De volta a um blablablá sobre
filmes que me tocaram, acabo de assistir ao muito bom “Monster”, do japonês Hirokazu
Koreeda (não lembro de ter visto outro filme japonês na vida), que está
dividido em três perspectivas: na primeira, apresenta as interpretações de Saori
(Sakura Andō), mãe solteira de Minato (Soya Kurokawa), com relação as vivências
de seu filho na escola; na segunda, vemos como o professor Hori (Eita Nagayama)
viveu as situações da escola – e da própria vida. Por fim, a poesia dura da
versão das crianças, os belos e surpreendentes Eri (Hinata Hiiragi) e Minato (Soya
Kurokawa). A cada momento, o espectador é convidado a se posicionar e descobre,
naturalmente, que se posicionou de forma apressada – menos no final, claro!,
quando descobrimos que a terra não é tão redonda assim. (Queria muito decorar os
nomes e os rostos, assim como nossa neocolonização fez que decorássemos nomes
de atores estadunidenses e europeus, mas não vai acontecer.)
Para um professor, e alguém
realmente interessado no universo que envolve a educação, sobretudo pública, “Monster”
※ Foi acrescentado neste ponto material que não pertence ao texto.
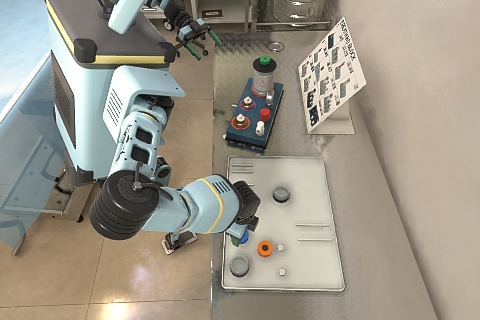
reúne diversos problemas frequentes nesta realidade: bullying, administração
engessada por uma burocracia vazia, que impede um debate franco e ágil,
profissionais da educação tendo que se equilibrar entre seus próprios dramas
pessoais e os que envolvem seus alunos e a escola, mães solteiras que se
esforçam para proteger os filhos e são levadas a erros de julgamento, jovens
descobrindo o mundo das paixões contrárias à hegemonia e os recursos que acabam
determinando a própria re-existência. Não há como ficar indiferente.
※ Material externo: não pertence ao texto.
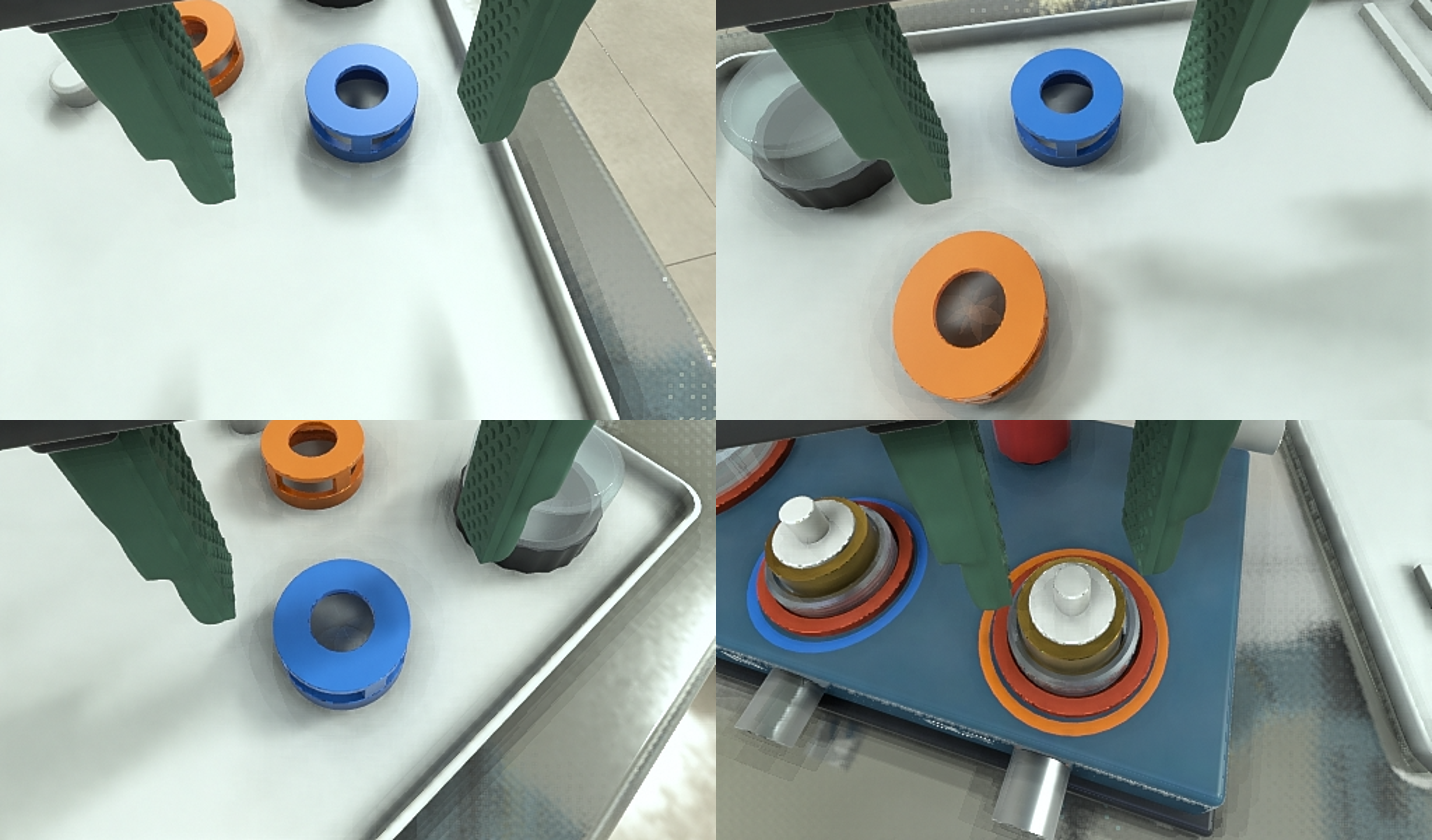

De uma forma muito reducionista,
o filme me fez pensar em “O Segredo de Brokeback Mountain” como se fosse a
transposição do drama dos caubóis para o universo das crianças que têm seus
sentimentos amorosos - no caso, a realidade das crianças é muito mais densa do
que a dos caubóis, o que faz o filme japonês ser muito maior do que o
estadunidense de 2005 (mas, vale destacar que, em 2005, só o tema já era
revolucionário).
Quando o filme termina, estamos
incomodados com uma dezena de assuntos importantes que tentamos resolver no
filme e na vida, mas que, de fato, só nos resta tentar ser o menos injusto
possível. A constatação é bem clara: somos os monstros, principalmente por não
conseguir dimensionar a complexidade dos afetos que se desenrolam nas vidas
(ficcionais ou não). Para um professor, com a função de avaliar, aprovar e
reprovar inerente ao processo educativo, fica a sensação de que faltam recursos
para uma avaliação justa e, portanto, só resta a avaliação possível que,
particularmente falando, espero fazer sempre a mais generosa.
O filme começa (várias vezes) com
um prédio pegando fogo. Descobrimos que é um prédio de prostituição e, depois,
descobrimos que Eri, o menino mais doce do filme, criado por um pai alcoólatra
e abandonado pela mulher, foi o responsável pelo fogo. Quando Minato lhe pergunta
por que fizera aquilo. O inocente Eri responde: “O álcool faz mal às pessoas.”
Depois descobrimos que a vida faz mal às pessoas, sobretudo a essas duas
crianças que, para sobreviver, constroem um pequeno paraíso dentro de um vagão
abandonado nas imediações da cidade. (Também isso me fez pensar em Brokeback
Mountain.)
Ainda dava para escrever outra
resenha sobre o ser mãe solteira no Japão, sobre o pacto de silêncio que
envolve a diretora Fushimi, (Yūko Tanaka), que assim defende tanto a escola
quanto a si mesma (em uma cena, repetida algumas vezes, ela está de joelhas
limpando com uma espátula o chão da escola), e o coitado do professor, cujo
carinho e cuidado com os alunos não impedem que seja envolvido numa situação
total de injusta. Mas paro por aqui, acrescentando que o fim é belo e surpreendente.